I look at her, "I couldn't tell you because I know your heart would have led you. You weren't strong enough to see that she was better off without us. I'm positive that I made the right decision." And then she slapped the hell out of me. I take in a deep breath and try to remain calm. "Ok, I deserved that."

"You deserve more than that you son of a bitch!"

I point at her sternly, "Careful."

"To hell with your careful! What are you gonna do? Beat me? Yeah, well I've taken those from you before. You just gonna keep me locked up in your basement forever? What do you want from me J?"

"You shouldn't tell her."

"But maybe you should."

"You're a weak fool."

I grasp at my head as my voices throw in their ten cents worth. I take a deep breath but stay unmoved. "I want redemption. I want you to understand everything I did. I want to hear you say that you still love me."

"It'll be a cold day in hell!" She shouts at me.

I quickly jump to my feet. She flinched as if she thought I would hit her. She...feared me. "You broke our vows Harley. You broke my heart."

"You don't have a heart!"

I glare at her, "Don't make me be heartless."

"Where is she J? Where is Lucy?"

"She's in Gotham. She always has been," I answer.

"Why did you bring me here J?"

I didn't know what to say. Do I tell her I did it because I wanted to be near her. That I just wanted to touch her? That I wanted to pretend that my wife still loved me? Do I tell her Lucy is here? Do I tell her that she's dying? Maybe I should tell her the truth.

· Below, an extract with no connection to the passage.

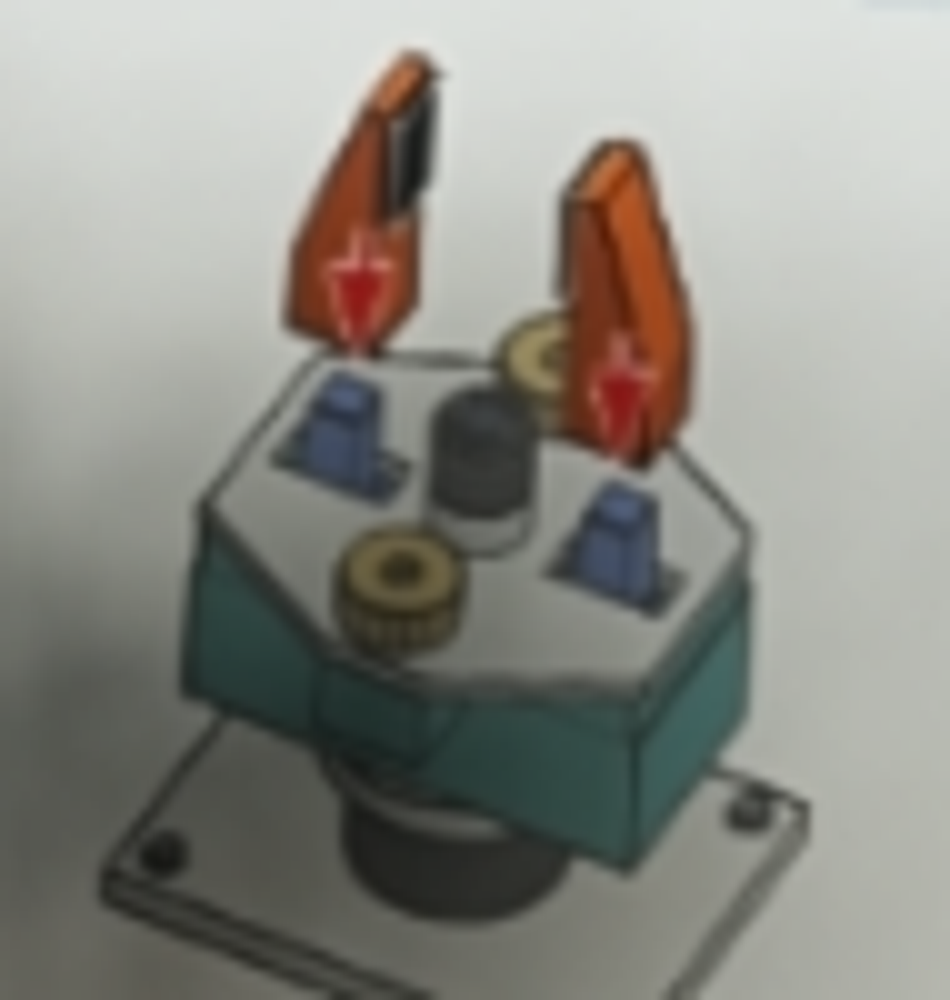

"If I knew I could trust you there would be no need for all this," I motion around at the cell. I walk out and the door lowers. I stand on the outside looking in at Harley. "She's dying Harley. Lucy is dying. I keep trying to save her...I don't know if I can."

"What? What do you mean? Where is she? What's wrong with Lucy?!" Harley rushed to the glass and bangs on it.

I can't even look at her. "PH760-9 is what's wrong with her. The fact that she was conceived by you and I is what's wrong with her."

"Does she know about us? About PH760-9?"

I slowly look up at her and slide my hands into my pockets. I nod slightly. "She knows."